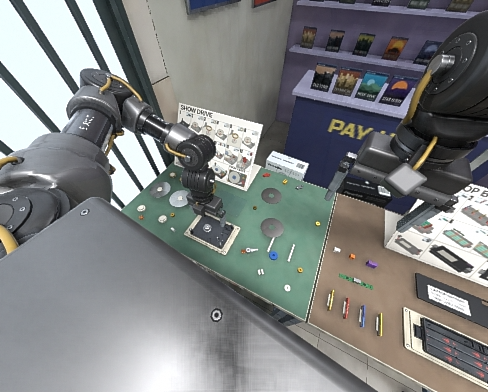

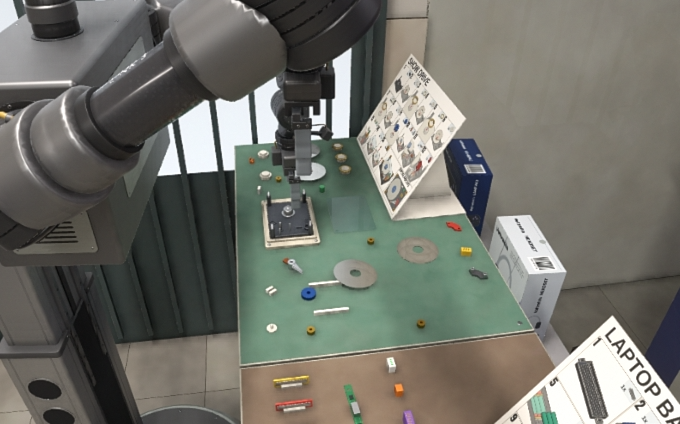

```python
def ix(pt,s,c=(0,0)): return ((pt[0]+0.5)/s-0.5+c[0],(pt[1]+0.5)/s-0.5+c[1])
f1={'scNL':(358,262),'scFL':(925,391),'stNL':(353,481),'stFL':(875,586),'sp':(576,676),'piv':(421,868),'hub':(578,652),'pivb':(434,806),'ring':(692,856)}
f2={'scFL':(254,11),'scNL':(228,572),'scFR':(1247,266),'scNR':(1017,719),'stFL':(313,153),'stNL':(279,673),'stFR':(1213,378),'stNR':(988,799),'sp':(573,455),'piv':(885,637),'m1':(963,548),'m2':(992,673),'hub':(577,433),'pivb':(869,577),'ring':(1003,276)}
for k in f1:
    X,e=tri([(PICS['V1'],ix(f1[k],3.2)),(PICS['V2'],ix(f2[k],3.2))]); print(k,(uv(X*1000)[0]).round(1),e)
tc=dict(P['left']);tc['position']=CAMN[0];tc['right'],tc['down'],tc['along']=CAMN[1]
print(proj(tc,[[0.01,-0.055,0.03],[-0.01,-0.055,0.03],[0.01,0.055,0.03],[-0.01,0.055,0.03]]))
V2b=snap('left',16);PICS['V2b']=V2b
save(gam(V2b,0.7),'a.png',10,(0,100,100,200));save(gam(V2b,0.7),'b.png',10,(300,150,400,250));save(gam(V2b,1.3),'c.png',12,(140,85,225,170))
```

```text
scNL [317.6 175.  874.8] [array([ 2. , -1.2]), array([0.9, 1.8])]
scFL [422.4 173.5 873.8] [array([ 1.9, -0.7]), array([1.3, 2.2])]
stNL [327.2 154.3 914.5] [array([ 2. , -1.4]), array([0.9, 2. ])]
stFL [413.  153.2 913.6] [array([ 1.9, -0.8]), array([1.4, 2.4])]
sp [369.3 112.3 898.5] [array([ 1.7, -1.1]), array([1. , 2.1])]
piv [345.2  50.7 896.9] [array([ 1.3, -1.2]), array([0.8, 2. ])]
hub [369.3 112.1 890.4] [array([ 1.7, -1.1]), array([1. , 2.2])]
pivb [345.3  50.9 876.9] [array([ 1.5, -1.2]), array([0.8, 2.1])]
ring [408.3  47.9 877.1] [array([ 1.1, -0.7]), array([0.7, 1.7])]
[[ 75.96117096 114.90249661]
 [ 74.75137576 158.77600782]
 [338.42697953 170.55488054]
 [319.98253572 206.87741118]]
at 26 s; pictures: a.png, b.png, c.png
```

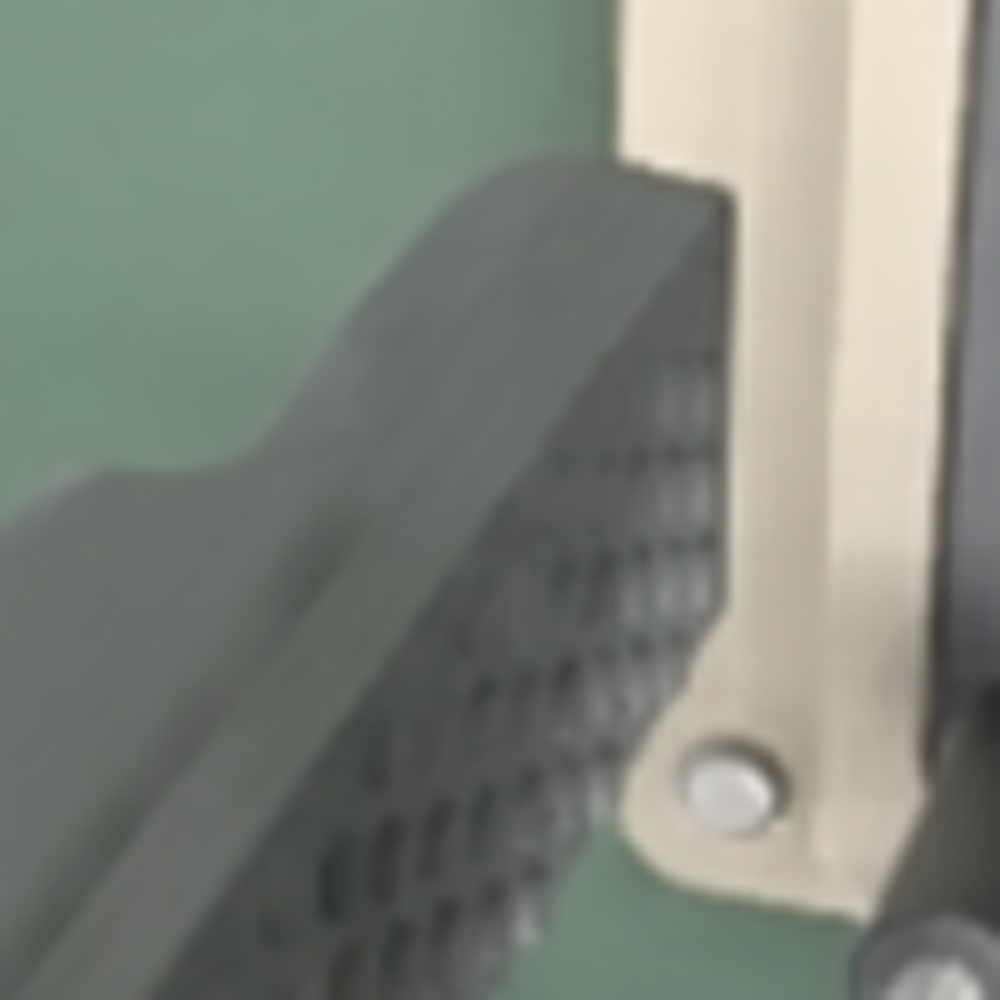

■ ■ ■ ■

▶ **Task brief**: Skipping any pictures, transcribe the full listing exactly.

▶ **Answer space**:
```python
def ix(pt,s,c=(0,0)): return ((pt[0]+0.5)/s-0.5+c[0],(pt[1]+0.5)/s-0.5+c[1])
f1={'scNL':(358,262),'scFL':(925,391),'stNL':(353,481),'stFL':(875,586),'sp':(576,676),'piv':(421,868),'hub':(578,652),'pivb':(434,806),'ring':(692,856)}
f2={'scFL':(254,11),'scNL':(228,572),'scFR':(1247,266),'scNR':(1017,719),'stFL':(313,153),'stNL':(279,673),'stFR':(1213,378),'stNR':(988,799),'sp':(573,455),'piv':(885,637),'m1':(963,548),'m2':(992,673),'hub':(577,433),'pivb':(869,577),'ring':(1003,276)}
for k in f1:
    X,e=tri([(PICS['V1'],ix(f1[k],3.2)),(PICS['V2'],ix(f2[k],3.2))]); print(k,(uv(X*1000)[0]).round(1),e)
tc=dict(P['left']);tc['position']=CAMN[0];tc['right'],tc['down'],tc['along']=CAMN[1]
print(proj(tc,[[0.01,-0.055,0.03],[-0.01,-0.055,0.03],[0.01,0.055,0.03],[-0.01,0.055,0.03]]))
V2b=snap('left',16);PICS['V2b']=V2b
save(gam(V2b,0.7),'a.png',10,(0,100,100,200));save(gam(V2b,0.7),'b.png',10,(300,150,400,250));save(gam(V2b,1.3),'c.png',12,(140,85,225,170))
```

```text
scNL [317.6 175.  874.8] [array([ 2. , -1.2]), array([0.9, 1.8])]
scFL [422.4 173.5 873.8] [array([ 1.9, -0.7]), array([1.3, 2.2])]
stNL [327.2 154.3 914.5] [array([ 2. , -1.4]), array([0.9, 2. ])]
stFL [413.  153.2 913.6] [array([ 1.9, -0.8]), array([1.4, 2.4])]
sp [369.3 112.3 898.5] [array([ 1.7, -1.1]), array([1. , 2.1])]
piv [345.2  50.7 896.9] [array([ 1.3, -1.2]), array([0.8, 2. ])]
hub [369.3 112.1 890.4] [array([ 1.7, -1.1]), array([1. , 2.2])]
pivb [345.3  50.9 876.9] [array([ 1.5, -1.2]), array([0.8, 2.1])]
ring [408.3  47.9 877.1] [array([ 1.1, -0.7]), array([0.7, 1.7])]
[[ 75.96117096 114.90249661]
 [ 74.75137576 158.77600782]
 [338.42697953 170.55488054]
 [319.98253572 206.87741118]]
at 26 s; pictures: a.png, b.png, c.png
```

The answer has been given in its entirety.